Par Hélène LECOMTE
Faisons un effort. Imaginons que nous ne sachions quelle serait notre condition d’homme, de femme. Par-delà la question de genre, imaginons un instant, que nous ne sachions pas – a priori – quelles seraient nos conditions de vie, de réalisation. Nous songeons alors – à titre de majorité écrasante – à la condition sociale qui serait la nôtre : professionnelle, amicale, familiale…
Songerions-nous vraiment, de manière immédiate, à questionner notre niveau d’autonomie physique ? Nous servir un café, marcher dans la rue, vaquer à nos occupations… jusqu’à courir. Nous presser, d’ores et déjà mentalement, vers ce rendez-vous, que nous aurions, avec un homme, une femme.
Imaginons un instant que nos doutes, mâtinés de conformisme, nous desservent d’entrée de jeu. Car dans cet exercice mental, imaginons, nous – la majorité écrasante – que nous soyons enfermés dans cette désignation : personne en situation de handicap.

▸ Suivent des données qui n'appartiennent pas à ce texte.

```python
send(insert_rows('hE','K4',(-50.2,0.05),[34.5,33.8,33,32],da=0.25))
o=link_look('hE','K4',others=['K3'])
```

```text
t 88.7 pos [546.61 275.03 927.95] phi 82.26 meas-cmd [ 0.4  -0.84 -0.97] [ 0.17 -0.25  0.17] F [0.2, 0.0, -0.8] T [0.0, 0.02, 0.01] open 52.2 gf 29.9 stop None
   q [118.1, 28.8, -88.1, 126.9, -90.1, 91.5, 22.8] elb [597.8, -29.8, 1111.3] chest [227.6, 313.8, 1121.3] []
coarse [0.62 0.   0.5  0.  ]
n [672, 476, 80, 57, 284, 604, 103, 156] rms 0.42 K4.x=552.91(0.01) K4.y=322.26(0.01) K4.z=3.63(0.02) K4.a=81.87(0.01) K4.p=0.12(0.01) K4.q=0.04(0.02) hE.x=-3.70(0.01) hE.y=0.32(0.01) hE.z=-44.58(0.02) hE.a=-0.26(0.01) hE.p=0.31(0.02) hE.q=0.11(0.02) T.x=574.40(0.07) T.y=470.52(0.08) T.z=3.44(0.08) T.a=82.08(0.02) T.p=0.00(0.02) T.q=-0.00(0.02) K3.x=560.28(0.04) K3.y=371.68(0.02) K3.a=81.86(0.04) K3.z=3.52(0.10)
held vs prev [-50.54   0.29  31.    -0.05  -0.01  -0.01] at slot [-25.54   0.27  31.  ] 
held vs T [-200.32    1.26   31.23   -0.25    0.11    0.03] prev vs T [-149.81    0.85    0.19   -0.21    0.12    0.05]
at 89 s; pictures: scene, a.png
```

Imaginons que l’appréhension immédiate de notre corps relève de la contingence décrite plus haut, médiée par un tiers. Un assistant qui nous aide à atteindre la fourchette, à laver, lever cet amas de chair, que nous savons être le nôtre, à mesure que nous l’éprouvons de façon sourde, pesante, dans sa plus pure matérialité. Pensons alors, mû par l’exercice qui est le nôtre, en cet instant, de ce qu’il adviendra des caresses, de la tendresse, du désir que nous voudrions ressentir et susciter encore, pour lécher de la manière la plus singulière qui soit, le genre, et la sexualité auxquels nous nous rapportons.

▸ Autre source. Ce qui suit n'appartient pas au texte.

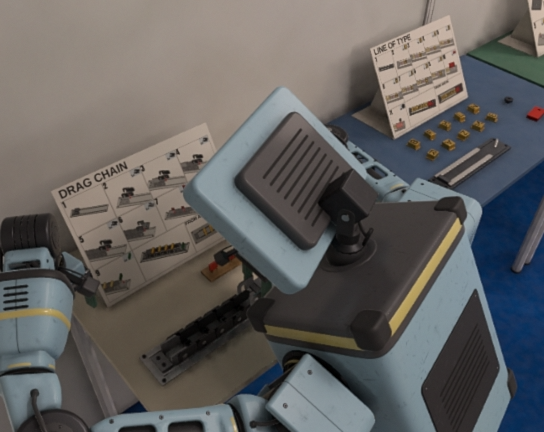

Pierre Nazereau disait : « L’accompagnement sexuel n’est pas la solution, mais c’est une solution. » J’ai la conviction que cette solution est valable. L’accompagnement sensuel, sexuel, peut officier au même titre que ce rendez-vous, que nous avons tous attendu, espéré, au moins une fois. A la clé, pas une histoire d’amour, non. Simplement, et sans ambages, la potentialité de recouvrer un lien avec son propre corps, de modeler son intimité, par l’intermédiaire d’un autre.

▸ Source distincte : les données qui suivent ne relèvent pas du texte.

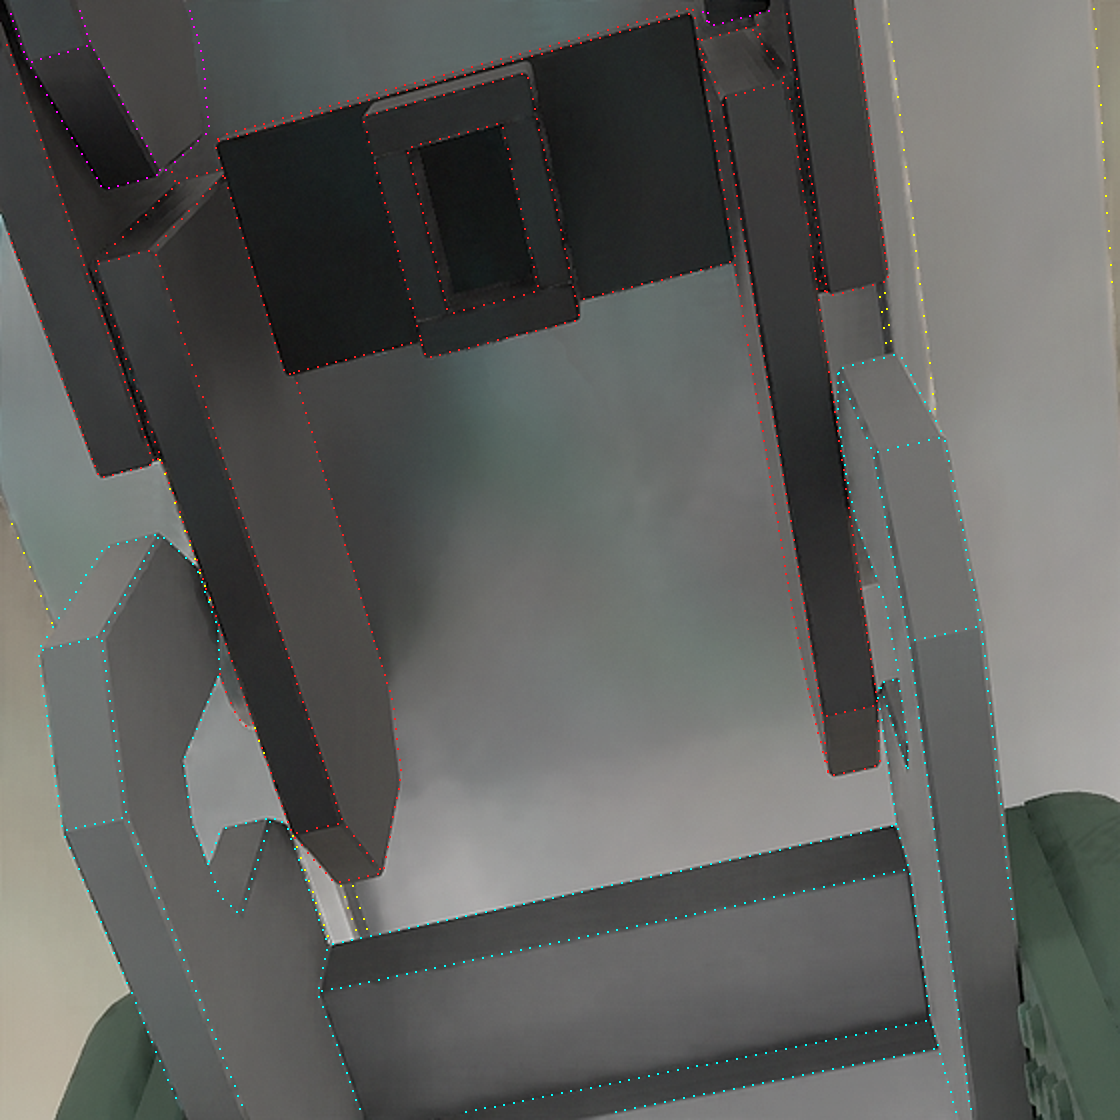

Pourvu que nous puissions apprécier notre corporéité à sa juste valeur. Pourvu que nous puissions nous éprouver autrement que dans la nécessité. Nous ne sommes ni parfaits, ni parfaites. Demeurerons irrémédiablement inquiets devant les canons de genre que nous nous laissons imposer. Mais pour cette vie qui nous est à vivre, un peu de douceur, pour surplomber tout ce que nous sommes, et tout ce qui nous entoure.